Let $D$ be a Noetherian topological space. Let $E\subseteq D\times D$ be a closed equivalence relation. Note that the topology on $D\times D$ is not necessarily the product topology, but it is a Noetherian topology which is finer than the product topology with respect to closed sets (e.g. as for algebraic varieties, I am aware that this is a rather vague statement. I am thinking on it to clarify further).

Consider $T := D/{E}$ with the natural quotient topology, and let $p:D\to T$ be the quotient map. Is it true that $p$ is a closed function, i.e. is the image of a closed set under $p$ closed?

Note that $D$ is not necessarily Hausdorff, but it is compact (or quasi-compact in algebraic geometry terminology) in the sense that every open cover has a finite subcover.

Answer 1

A classical theorem by Kuratowski: if $K$ is compact (quasi-compact in Bourbaki parlance, so no separation axioms) and $X$ is any space, $\pi_X: X \times K \to X$ is closed (where $X \times K$ has the product topology and $\pi_X$ is the projection onto the first coordinate), which is often formulated as "a projection along a compact space is closed". This property in fact characterises compactness : if $K$ is a space such that for any space $X$ this $\pi_X$ is closed, then $K$ is compact.

Now:

If $X$ is compact and $R \subseteq X \times X$ is a closed equivalence relation (where $X \times X$ has the product topology) the natural map $q: X \to X/{R}$ is a closed map, where $X/{R}$ has the quotient topology wrt $q$.
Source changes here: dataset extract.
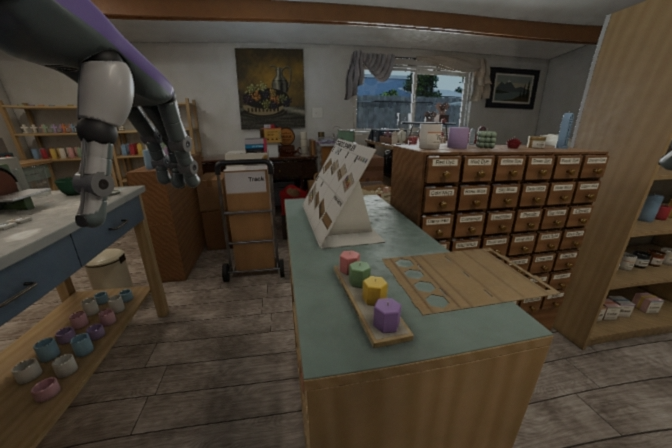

Proof Let $F$ be closed in $X$. Then a moment's thought shows that (letting $\pi_1: X \times X \to X$ be the projection onto the first coordinate):

$$q^{-1}[q[F]] = \pi_1[((X \times F) \cap R]$$

and so $q^{-1}[F]$ is closed in $X$ as $\pi_1$ is a closed map by the Kuratowski theorem and $(X \times F) \cap R$ is closed in $X \times X$ as $R$ is a closed set in the product. So $q[F]$ is closed in $X/{R}$ as the latter set has the quotient topology wrt $q$. So $q$ is closed. QED.